Pengamat: Blokir Cloudflare Bisa Jadi "Bencana" untuk Internet Indonesia
Ancaman pemblokiran terhadap Cloudflare dinilai pengamat teknologi sebagai langkah destruktif. Dampaknya bisa melumpuhkan infrastruktur digital dan bisnis di Indonesia.
JAKARTA, JClarity – Ancaman serius yang dilayangkan oleh Kementerian Komunikasi dan Digital (Komdigi) untuk memblokir layanan infrastruktur global, Cloudflare, memicu kekhawatiran mendalam di kalangan pengamat teknologi. Pakar menilai bahwa jika pemutusan akses tersebut benar-benar direalisasikan, dampaknya bukan sekadar pada ketidaknyamanan, melainkan berpotensi memicu "bencana" yang melumpuhkan ekosistem digital dan ekonomi Indonesia.

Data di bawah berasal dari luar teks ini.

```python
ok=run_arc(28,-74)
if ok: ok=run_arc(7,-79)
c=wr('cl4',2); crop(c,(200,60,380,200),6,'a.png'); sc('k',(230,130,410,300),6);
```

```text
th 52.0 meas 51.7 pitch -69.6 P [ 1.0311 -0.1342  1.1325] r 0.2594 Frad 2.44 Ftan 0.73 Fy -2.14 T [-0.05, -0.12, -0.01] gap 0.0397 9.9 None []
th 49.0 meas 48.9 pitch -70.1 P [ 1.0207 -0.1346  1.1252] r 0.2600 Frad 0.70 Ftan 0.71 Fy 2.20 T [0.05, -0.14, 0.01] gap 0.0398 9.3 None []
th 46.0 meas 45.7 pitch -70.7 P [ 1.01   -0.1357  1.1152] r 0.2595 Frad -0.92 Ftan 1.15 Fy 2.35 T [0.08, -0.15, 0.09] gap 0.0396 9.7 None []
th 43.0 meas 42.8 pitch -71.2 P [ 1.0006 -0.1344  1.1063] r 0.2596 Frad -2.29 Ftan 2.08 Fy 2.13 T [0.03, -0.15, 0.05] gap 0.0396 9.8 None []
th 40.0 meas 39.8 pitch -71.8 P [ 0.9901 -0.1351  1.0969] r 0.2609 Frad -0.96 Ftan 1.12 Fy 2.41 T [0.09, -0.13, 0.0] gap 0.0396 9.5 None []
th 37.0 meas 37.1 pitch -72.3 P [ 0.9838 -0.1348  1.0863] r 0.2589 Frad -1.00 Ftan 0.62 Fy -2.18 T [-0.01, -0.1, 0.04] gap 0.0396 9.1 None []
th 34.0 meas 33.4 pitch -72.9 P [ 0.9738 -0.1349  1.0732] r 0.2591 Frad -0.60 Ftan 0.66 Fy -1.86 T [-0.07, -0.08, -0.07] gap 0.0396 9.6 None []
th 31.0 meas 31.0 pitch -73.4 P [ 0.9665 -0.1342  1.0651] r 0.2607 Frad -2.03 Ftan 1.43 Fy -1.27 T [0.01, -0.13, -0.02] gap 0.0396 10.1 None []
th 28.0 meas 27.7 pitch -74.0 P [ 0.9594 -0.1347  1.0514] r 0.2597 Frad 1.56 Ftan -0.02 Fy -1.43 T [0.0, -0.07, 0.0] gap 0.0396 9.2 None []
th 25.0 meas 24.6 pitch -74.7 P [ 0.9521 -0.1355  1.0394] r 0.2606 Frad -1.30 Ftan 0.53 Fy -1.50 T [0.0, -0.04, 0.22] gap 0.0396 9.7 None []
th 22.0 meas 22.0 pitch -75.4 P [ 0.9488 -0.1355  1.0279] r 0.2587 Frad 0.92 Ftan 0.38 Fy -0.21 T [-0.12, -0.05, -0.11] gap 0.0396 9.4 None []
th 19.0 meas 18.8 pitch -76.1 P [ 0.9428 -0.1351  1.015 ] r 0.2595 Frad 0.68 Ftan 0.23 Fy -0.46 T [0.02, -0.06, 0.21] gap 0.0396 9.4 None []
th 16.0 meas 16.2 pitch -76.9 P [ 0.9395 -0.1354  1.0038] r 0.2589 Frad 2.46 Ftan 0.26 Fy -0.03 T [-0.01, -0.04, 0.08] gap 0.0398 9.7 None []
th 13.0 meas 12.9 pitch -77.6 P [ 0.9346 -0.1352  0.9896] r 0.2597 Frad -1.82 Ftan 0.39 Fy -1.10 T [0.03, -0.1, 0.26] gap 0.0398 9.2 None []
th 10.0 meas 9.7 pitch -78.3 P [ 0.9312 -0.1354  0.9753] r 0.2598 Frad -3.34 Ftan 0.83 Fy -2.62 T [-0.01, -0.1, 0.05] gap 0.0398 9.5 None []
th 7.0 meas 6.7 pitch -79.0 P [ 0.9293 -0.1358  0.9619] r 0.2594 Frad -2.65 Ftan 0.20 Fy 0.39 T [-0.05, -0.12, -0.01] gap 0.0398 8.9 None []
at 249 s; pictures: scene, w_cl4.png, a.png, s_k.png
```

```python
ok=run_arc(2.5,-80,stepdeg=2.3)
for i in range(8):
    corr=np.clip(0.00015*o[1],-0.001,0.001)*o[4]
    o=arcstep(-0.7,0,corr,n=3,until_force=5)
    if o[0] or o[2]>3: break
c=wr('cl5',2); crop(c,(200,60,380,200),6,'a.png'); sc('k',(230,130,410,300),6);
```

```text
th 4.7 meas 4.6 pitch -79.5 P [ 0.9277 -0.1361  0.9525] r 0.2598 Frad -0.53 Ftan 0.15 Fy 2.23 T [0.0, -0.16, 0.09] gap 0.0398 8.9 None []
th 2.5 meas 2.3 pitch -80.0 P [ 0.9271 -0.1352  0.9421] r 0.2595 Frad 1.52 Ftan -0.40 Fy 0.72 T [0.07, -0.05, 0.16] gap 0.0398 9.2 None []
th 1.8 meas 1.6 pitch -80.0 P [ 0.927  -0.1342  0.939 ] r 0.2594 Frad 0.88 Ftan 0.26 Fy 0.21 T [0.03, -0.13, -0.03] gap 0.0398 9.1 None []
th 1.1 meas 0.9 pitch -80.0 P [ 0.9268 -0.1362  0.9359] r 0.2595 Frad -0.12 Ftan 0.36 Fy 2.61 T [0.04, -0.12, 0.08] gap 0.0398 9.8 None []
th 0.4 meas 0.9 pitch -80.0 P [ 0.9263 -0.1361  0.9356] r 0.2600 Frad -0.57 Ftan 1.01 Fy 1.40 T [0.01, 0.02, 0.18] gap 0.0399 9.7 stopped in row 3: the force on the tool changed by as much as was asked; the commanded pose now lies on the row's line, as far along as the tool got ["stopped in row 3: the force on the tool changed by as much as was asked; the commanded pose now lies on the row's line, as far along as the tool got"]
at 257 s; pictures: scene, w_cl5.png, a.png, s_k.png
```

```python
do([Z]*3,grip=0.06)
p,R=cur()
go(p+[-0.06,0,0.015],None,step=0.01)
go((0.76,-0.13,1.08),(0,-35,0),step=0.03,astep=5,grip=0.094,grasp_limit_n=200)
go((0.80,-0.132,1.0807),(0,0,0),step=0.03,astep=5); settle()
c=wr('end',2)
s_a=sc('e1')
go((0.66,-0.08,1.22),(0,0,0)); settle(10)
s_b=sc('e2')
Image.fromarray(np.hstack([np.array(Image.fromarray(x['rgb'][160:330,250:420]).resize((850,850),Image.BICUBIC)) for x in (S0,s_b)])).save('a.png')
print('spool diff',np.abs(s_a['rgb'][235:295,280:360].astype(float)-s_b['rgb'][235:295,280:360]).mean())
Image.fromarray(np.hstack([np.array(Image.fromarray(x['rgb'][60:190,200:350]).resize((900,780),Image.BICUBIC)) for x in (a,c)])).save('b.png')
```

Wacana pemblokiran Cloudflare mencuat setelah perusahaan asal San Francisco itu, bersama 25 platform global lainnya, dikirimi notifikasi oleh Komdigi karena dinilai belum memenuhi kewajiban pendaftaran sebagai Penyelenggara Sistem Elektronik (PSE) Lingkup Privat, sebagaimana diatur dalam Permenkominfo Nomor 5 Tahun 2020. Tenggat waktu yang diberikan pemerintah adalah 14 hari kerja untuk menyelesaikan pendaftaran atau menghadapi sanksi, termasuk pemutusan akses.
Selain masalah administratif PSE, Komdigi juga menyoroti penggunaan masif layanan Cloudflare oleh ribuan situs judi online (judol) untuk menyamarkan alamat IP dan mendapatkan perlindungan DDoS, sehingga upaya pemberantasan oleh pemerintah menjadi lebih sulit. Direktur Jenderal Pengawasan Ruang Digital Komdigi, Alexander Sabar, menegaskan bahwa 76 persen dari sekitar 10.000 situs judol yang ditangani menggunakan infrastruktur Cloudflare, dan meminta perusahaan tersebut kooperatif melakukan filtering.
Menanggapi hal tersebut, Afif Hidayatullah, seorang Konsultan Ancaman di ITSEC Asia, memperingatkan bahwa langkah pemblokiran Cloudflare adalah tindakan yang kurang tepat sasaran dan justru akan berimbas jauh lebih besar daripada manfaat yang diharapkan. "Ini seperti menutup seluruh jalan tol hanya karena ada satu mobil yang dipakai untuk kejahatan," ujar Afif. Menurutnya, layanan Cloudflare adalah Content Delivery Network (CDN), perlindungan DDoS, dan DNS provider yang merupakan bagian penting dari kestabilan internet modern.
Dampak pemblokiran total Cloudflare dinilai akan langsung terasa dalam hitungan jam. Cloudflare digunakan oleh berbagai pihak, mulai dari institusi pemerintah, layanan finansial, perusahaan swasta, hingga startup dan portal berita di Indonesia. Jika diblokir, kecepatan internet akan melambat drastis karena hilangnya *cache* dan *server edge*, layanan publik berpotensi down, serta ribuan situs legal tidak akan stabil atau sulit diakses, yang dapat menyebabkan kerugian ekonomi yang substansial.
Para pengamat keamanan siber mendesak pemerintah untuk memprioritaskan dialog dan pendekatan yang lebih proporsional. Mereka berpendapat bahwa pemblokiran infrastruktur kunci yang dipakai jutaan situs legal bukanlah solusi untuk menindak situs ilegal. Stabilitas dan kedaulatan digital Indonesia perlu dijaga dengan solusi yang tepat sasaran, bukan dengan memblokir layanan vital yang sudah menjadi fondasi operasional digital domestik.